When we produce high and low notes the vocal folds are tightened and relaxed by the thyroid cartilage and the cricoid cartilage approaching each other, and the movements of the arytenoid cartilages and a number of muscles. When the vocal folds are stretched they vibrate more rapidly and produce a higher note. On low notes the vocal folds are relaxed, become short, and vibrate more slowly. This is how pitch is regulated.

Movements of the larynx

The position of the larynx varies depending on whether you are producing high or low notes.

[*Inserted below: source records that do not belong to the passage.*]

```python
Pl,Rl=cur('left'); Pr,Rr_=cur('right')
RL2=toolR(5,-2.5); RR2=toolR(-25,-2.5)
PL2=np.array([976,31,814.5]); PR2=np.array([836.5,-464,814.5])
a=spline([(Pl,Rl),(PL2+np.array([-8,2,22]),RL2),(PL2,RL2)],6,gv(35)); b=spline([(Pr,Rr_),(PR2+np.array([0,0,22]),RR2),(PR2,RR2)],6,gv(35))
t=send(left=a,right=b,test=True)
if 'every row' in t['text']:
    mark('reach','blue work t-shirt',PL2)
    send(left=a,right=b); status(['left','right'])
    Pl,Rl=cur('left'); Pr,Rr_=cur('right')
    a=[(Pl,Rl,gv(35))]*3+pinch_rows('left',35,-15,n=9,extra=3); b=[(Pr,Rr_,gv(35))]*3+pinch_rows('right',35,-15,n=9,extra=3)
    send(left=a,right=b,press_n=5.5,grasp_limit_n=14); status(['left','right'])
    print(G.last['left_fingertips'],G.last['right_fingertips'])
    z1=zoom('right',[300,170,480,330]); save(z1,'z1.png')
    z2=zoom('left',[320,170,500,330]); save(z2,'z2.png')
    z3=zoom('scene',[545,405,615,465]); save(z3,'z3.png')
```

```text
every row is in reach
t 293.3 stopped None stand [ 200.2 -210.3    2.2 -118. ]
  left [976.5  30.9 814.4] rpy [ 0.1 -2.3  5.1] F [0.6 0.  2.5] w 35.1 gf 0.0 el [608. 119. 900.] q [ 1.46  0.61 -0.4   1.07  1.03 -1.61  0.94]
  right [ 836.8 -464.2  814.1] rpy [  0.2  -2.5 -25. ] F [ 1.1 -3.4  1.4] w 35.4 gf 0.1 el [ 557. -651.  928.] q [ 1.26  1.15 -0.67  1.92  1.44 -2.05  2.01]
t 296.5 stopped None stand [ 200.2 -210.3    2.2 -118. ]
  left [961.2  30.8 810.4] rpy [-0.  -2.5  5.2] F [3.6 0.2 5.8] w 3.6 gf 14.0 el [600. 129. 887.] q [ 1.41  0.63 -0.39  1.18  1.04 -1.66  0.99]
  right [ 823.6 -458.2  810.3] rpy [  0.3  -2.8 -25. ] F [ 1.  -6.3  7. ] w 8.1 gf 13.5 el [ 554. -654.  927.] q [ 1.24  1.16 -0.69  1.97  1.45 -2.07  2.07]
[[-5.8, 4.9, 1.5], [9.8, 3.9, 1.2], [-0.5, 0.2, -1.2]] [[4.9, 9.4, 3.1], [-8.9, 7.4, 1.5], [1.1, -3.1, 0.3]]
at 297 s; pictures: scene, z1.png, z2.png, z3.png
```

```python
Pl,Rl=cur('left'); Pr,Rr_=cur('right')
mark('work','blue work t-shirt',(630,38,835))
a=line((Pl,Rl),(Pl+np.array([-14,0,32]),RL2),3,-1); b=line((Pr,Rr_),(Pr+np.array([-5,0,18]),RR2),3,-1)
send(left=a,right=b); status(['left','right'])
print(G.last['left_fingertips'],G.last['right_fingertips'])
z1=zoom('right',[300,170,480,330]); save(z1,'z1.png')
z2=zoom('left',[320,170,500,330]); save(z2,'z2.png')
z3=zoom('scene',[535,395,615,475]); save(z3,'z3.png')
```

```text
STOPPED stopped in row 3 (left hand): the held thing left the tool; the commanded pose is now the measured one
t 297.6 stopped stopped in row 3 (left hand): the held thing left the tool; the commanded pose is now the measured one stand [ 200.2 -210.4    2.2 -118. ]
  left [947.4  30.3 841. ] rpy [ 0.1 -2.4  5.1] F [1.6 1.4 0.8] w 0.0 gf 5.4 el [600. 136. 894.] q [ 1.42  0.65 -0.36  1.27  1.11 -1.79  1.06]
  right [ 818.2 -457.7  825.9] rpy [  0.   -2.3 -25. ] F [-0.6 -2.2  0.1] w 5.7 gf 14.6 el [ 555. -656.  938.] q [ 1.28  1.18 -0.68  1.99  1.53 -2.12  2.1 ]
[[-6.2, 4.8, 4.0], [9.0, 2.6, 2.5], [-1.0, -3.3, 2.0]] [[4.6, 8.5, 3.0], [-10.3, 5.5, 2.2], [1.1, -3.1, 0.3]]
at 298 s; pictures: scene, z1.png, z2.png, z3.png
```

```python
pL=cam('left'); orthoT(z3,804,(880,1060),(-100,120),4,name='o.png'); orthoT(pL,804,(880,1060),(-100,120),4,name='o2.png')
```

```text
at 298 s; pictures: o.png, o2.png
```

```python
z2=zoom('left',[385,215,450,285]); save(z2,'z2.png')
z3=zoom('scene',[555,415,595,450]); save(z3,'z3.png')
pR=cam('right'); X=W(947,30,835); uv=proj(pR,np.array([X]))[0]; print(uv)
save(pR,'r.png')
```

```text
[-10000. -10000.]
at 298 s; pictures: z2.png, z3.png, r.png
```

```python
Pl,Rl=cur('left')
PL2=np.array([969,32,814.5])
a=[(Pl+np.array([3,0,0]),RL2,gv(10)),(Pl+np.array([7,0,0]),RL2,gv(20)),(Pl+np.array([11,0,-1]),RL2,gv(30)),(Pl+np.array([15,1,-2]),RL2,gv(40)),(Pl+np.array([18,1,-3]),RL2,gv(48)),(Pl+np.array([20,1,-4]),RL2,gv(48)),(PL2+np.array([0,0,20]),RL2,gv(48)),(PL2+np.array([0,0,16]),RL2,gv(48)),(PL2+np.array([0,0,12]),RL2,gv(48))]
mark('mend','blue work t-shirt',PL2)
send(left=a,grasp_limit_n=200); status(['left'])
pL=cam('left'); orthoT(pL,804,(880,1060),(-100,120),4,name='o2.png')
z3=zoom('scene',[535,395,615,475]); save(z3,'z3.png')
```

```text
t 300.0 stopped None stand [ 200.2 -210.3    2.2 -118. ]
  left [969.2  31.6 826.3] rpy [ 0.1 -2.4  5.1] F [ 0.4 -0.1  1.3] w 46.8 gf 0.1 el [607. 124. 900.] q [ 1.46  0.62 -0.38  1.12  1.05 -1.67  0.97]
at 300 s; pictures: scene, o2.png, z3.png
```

If you want free and unhindered notes you MUST allow the larynx to rise on the high notes and to lower on the low notes. The larynx will always to some extend be raised on high notes and lowered on lower notes.

If a singer maintains the larynx in a much too low position, high notes become unreachable. In order to reach the notes you want, it is essential NOT to fix the position of the larynx but to let it reach the right position for the pitch. Then later you can raise or lower the larynx a little within the right position for the pitch, in order to colour the sound lighter or darker.



  • The vocal folds are positioned inside the larynx above the windpipe.
  • When we inhale the cords separate, but when we sing or speak they are pulled together.
  • Sound is vibration of the air. It is the vocal folds and their mucous membranes which make these vibrations; the faster the vibrations, the higher the note. For example at the note A4 our vocal folds and their mucous membranes are vibrating 440 times every second!
  • The vocal folds stretch on high notes and relax on low notes.
  • The larynx rises on high notes and lowers on low notes.